Nesta segunda-feira (17), 10 capitais iniciam a vacinação e outras duas abrem o cadastro.

Em entrevista à CNN, o ministro da Saúde, Marcelo Queiroga, elencou as condições para que o governo federal comece a utilizar a Coronavac em crianças.

O ministro afirmou que, caso a vacina seja aprovada pela equipe técnica da Anvisa (Agência Nacional de Vigilância Sanitária) e por uma análise da aprovação feita internamente pelo Ministério, a vacina contra Covid-19 do Instituto Butantan poderá ser disponibilizada à população brasileira.

Ele argumenta que embora vacinas que utilizam a tecnologia da Coronavac tenham sido aprovadas em outros países, elas não receberam aprovação regulatória no Brasil para essa faixa etária.

“A Anvisa faz parte de um rol de agências que tem patamar de exigência de mais segurança nas suas análises”, afirmou. Ele pontua que agência, como a Europeia de Medicamentos (EMA) e o FDA (Food and Drug Administration) dos Estados Unidos, aprovaram apenas o imunizante da Pfizer para vacinação infantil.

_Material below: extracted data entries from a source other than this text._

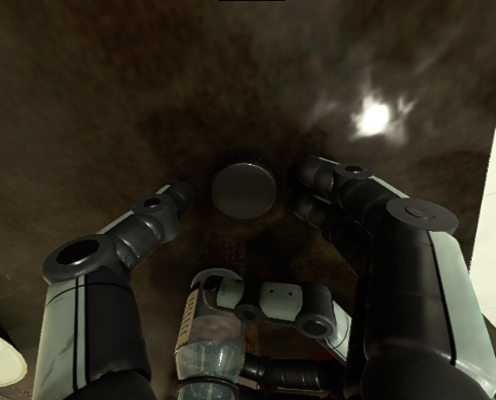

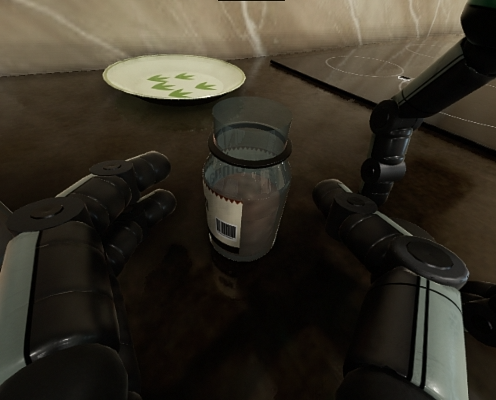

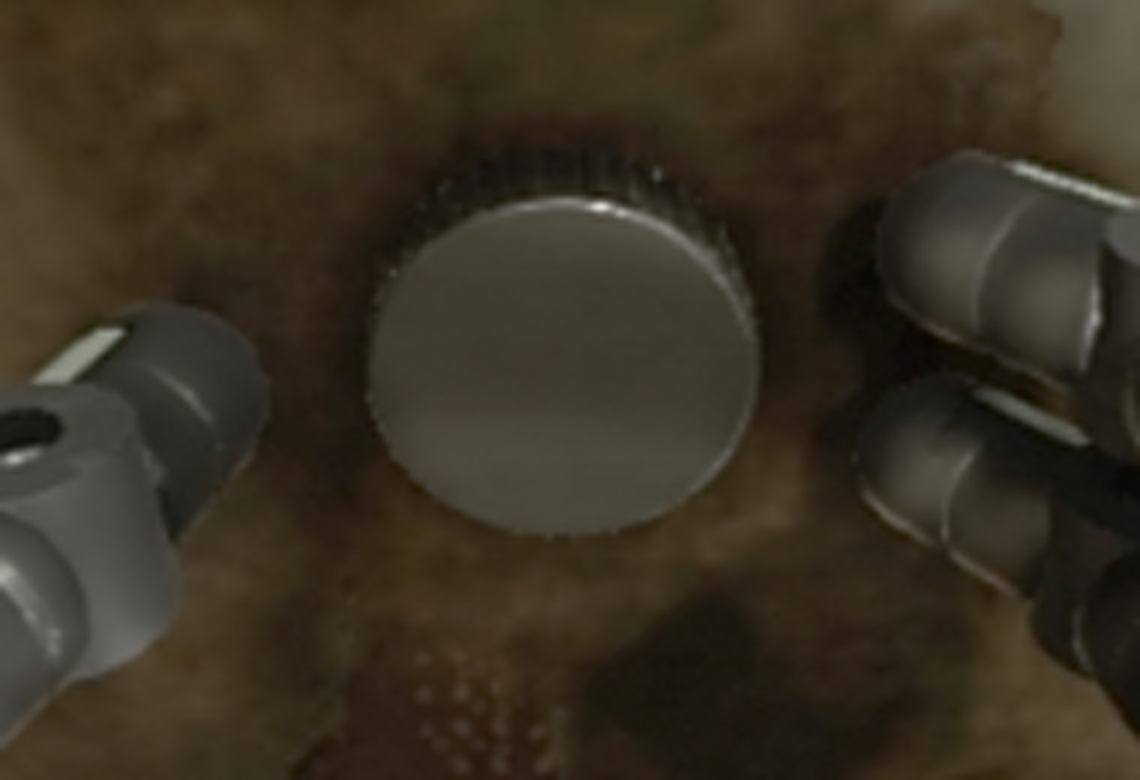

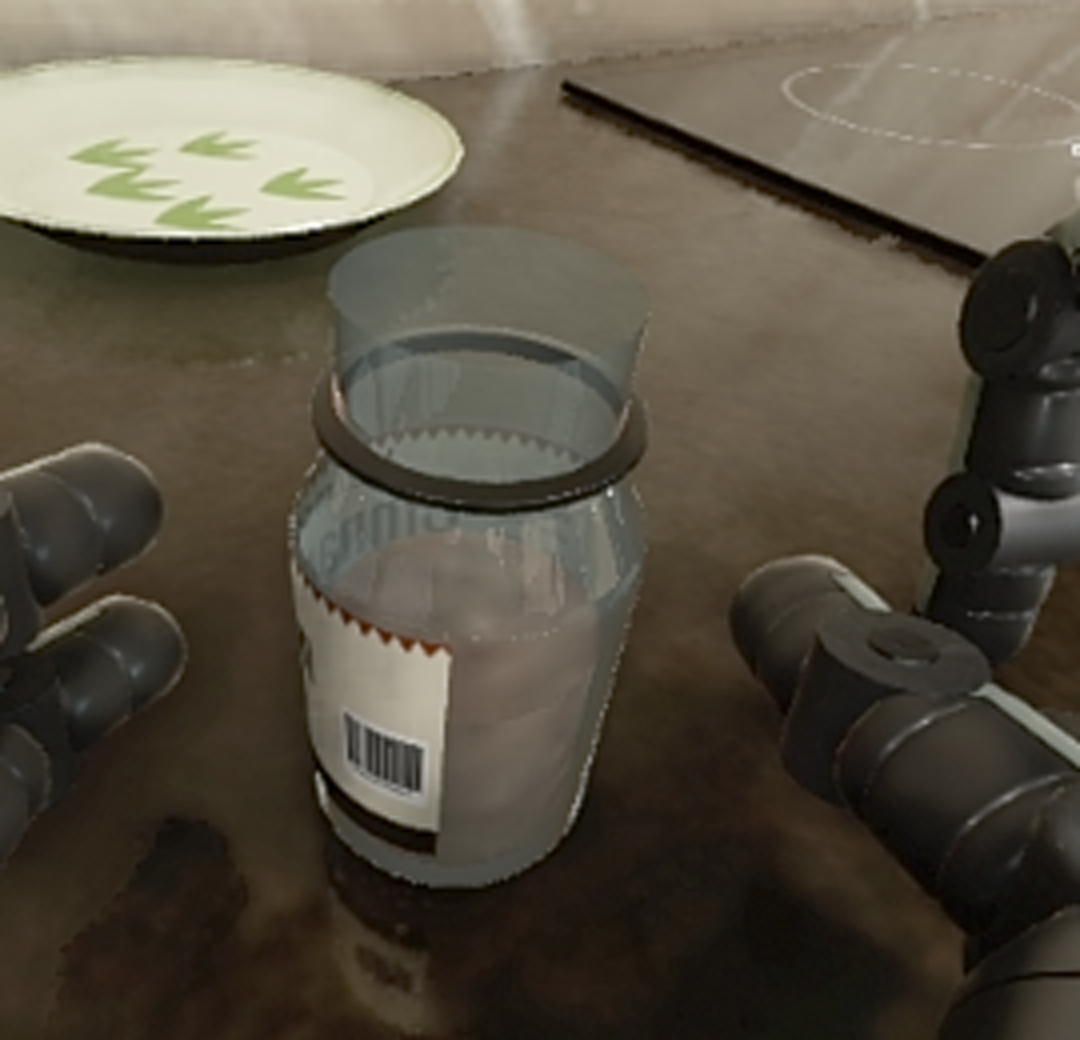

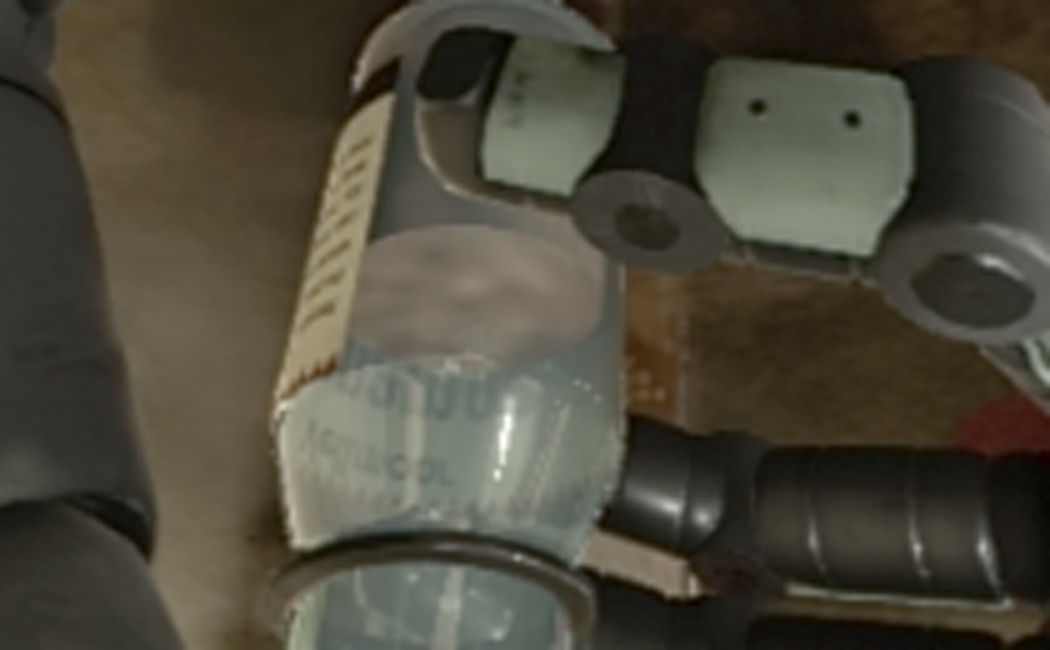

“Sempre queremos que tenha mais insumos, mais vacinas, mais medicamentos disponíveis. Mas é preciso observar os aspectos regulatórios”, pontuou.

Queiroga também declarou que não seria necessária nova audiência pública para discutir a vacinação infantil. No entanto, ele pontua que “a questão não é acelerar” o processo de imunização das crianças.

O ministro da Saúde, Marcelo Queiroga, em entrevista à CNN / Reprodução/CNN Brasil (17.jan.2022)

“As doses têm que ser aplicadas no momento certo, observando as recomendações do Ministério da Saúde e da Anvisa para que não aconteçam erros vacinais como aqui no meu estado da Paraíba”, disse.

O ministro também destacou que as vacinas não devem ser um fator condicionante para o retorno presencial às aulas previsto para o fim do mês.

Ele argumenta que a vacinação, de acordo com as diretrizes do Ministério da Saúde, não é obrigatória. “É desarrazoado se associar vacinação com aulas. As aulas devem acontecer, a segurança existe, as medidas são as mesmas. Aos pais que quiserem vacinar seus filhos, as vacinas estarão disponíveis”, afirmou.